In the post “efficient market theory” world of 2011, with high-frequency trading accounting for up to 70% of the market’s explosive trading volume, and short-term-momentum-driven and information-driven (legal and illegal) speculation overwhelming long-term investors in the marketplace, and highly leveraged derivative speculation overwhelming the use of derivatives for genuine risk management purposes, the policy case for a well-designed FTT is overwhelming. The fact that it can generate billions of dollars in badly needed tax revenues is a bonus, one that any genuine deficit hawk should favor.

The mechanical feasibility of collecting the tax in our digital world is now well-documented in a study by the Institute of Development Studies, and can be seen in practice in the UK, Singapore, Hong Kong, and Switzerland to name just a few.  As Bloomberg View points out, the UK’s refusal to endorse the EU proposal appears highly hypocritical in light of the century-old stamp duty in the UK. The tax has hardly shifted equity trading offshore as FTT critics suggest.  How society chooses to allocate the revenues – for example to third-world development as Bill Gates advocates – is a separate question.

To fully assess who would get hurt by an FTT, and how, would require exhaustive research and transparency within firms that is not available.  Here’s my educated guess.

Certain “high frequency” proprietary trading strategies would be negatively impacted, rendering them either less profitable or in some cases uneconomic.  This direct impact would be born by a myriad of sparsely capitalized “high-frequency trading” specialists, certain quantitatively-driven hedge funds, most notably firms like Renaissance Capital and D.E. Shaw (who paid Larry Summers a reported $5 million for a year’s worth of part-time work after he wrote his paper on the transactions tax and before he joined the Obama Administration), and Wall Street firms like Goldman Sachs and Morgan Stanley that have large quant trading desks.

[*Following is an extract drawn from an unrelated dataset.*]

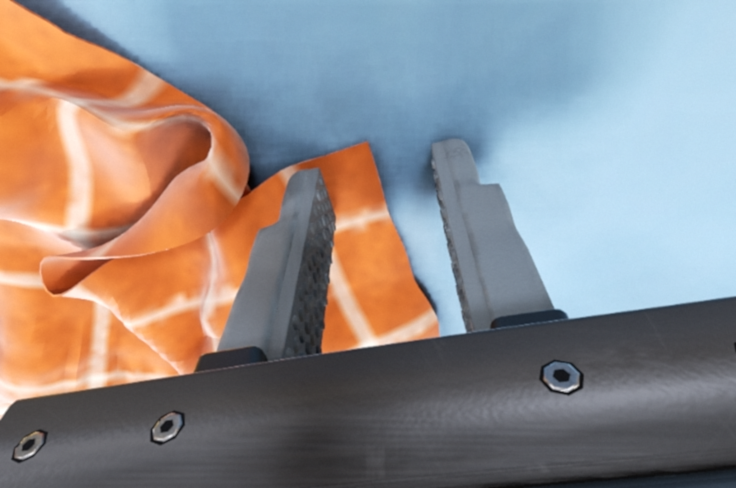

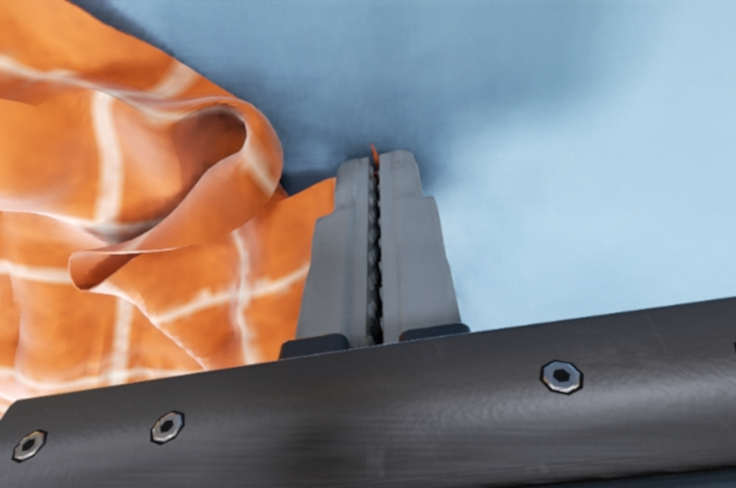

As far as I can determine, the genuine systematic market-making functions of these firms should be unaffected, with the bid/ask spreads adjusted accordingly. The case for technology enhancing the legitimate market-making function is strong.  In this case, the cost of the FTT will be passed on to the customer.  If that customer is a trading-driven hedge fund, either using momentum models or perceived information advantages, or a rapid-turnover mutual fund managing 401ks, then the end investor will realize somewhat lower returns.  This is what the policy aims to accomplish, encouraging end investors to shift at the margin into longer term investment strategies where the tax will be inconsequential, and away from short-term speculation, with resulting efficiency gains for the real economy.  This will in turn reduce the take of the tax, but enhances long-run economic efficiency, which should generate many benefits, culminating in more tax revenue.  It is important to understand impacts holistically.

The indirect effects on Wall Street are also material.  If trading volume shrinks, revenues shrink in two ways.  First, on the direct transaction fees and bid/offer spreads earned, and second, through the profitable Prime Brokerage financing of leveraged speculative trading strategies of numerous hedge funds.  As Summers and Summers nicely explain, the real economy and job creation would be enhanced if FDIC-insured consumer deposits funded productive loans to the real economy instead of leveraged short-term speculation by banks and their hedge fund counterparties, and, if more human capital shifted out of finance and into the productive economy.

It’s easy to see why banks won’t like the FTT.  But, it’s equally hard to understand how Mr. Geithner can remain so confused about the benefits of an FTT, and its manageable implementation, when the US was and remains ground zero for short-term financial speculation run amok under his watch.  It is equally disappointing Mr. Summers has chosen to remain uncharacteristically silent on the subject he wrote so eloquently about prior to his affiliation with D.E. Shaw.

I’m not sure it should be the top demand of the “We are the 99” movement occupying Wall Street as Nicholas Kristof suggests, but it’s an important policy tool that is long overdue.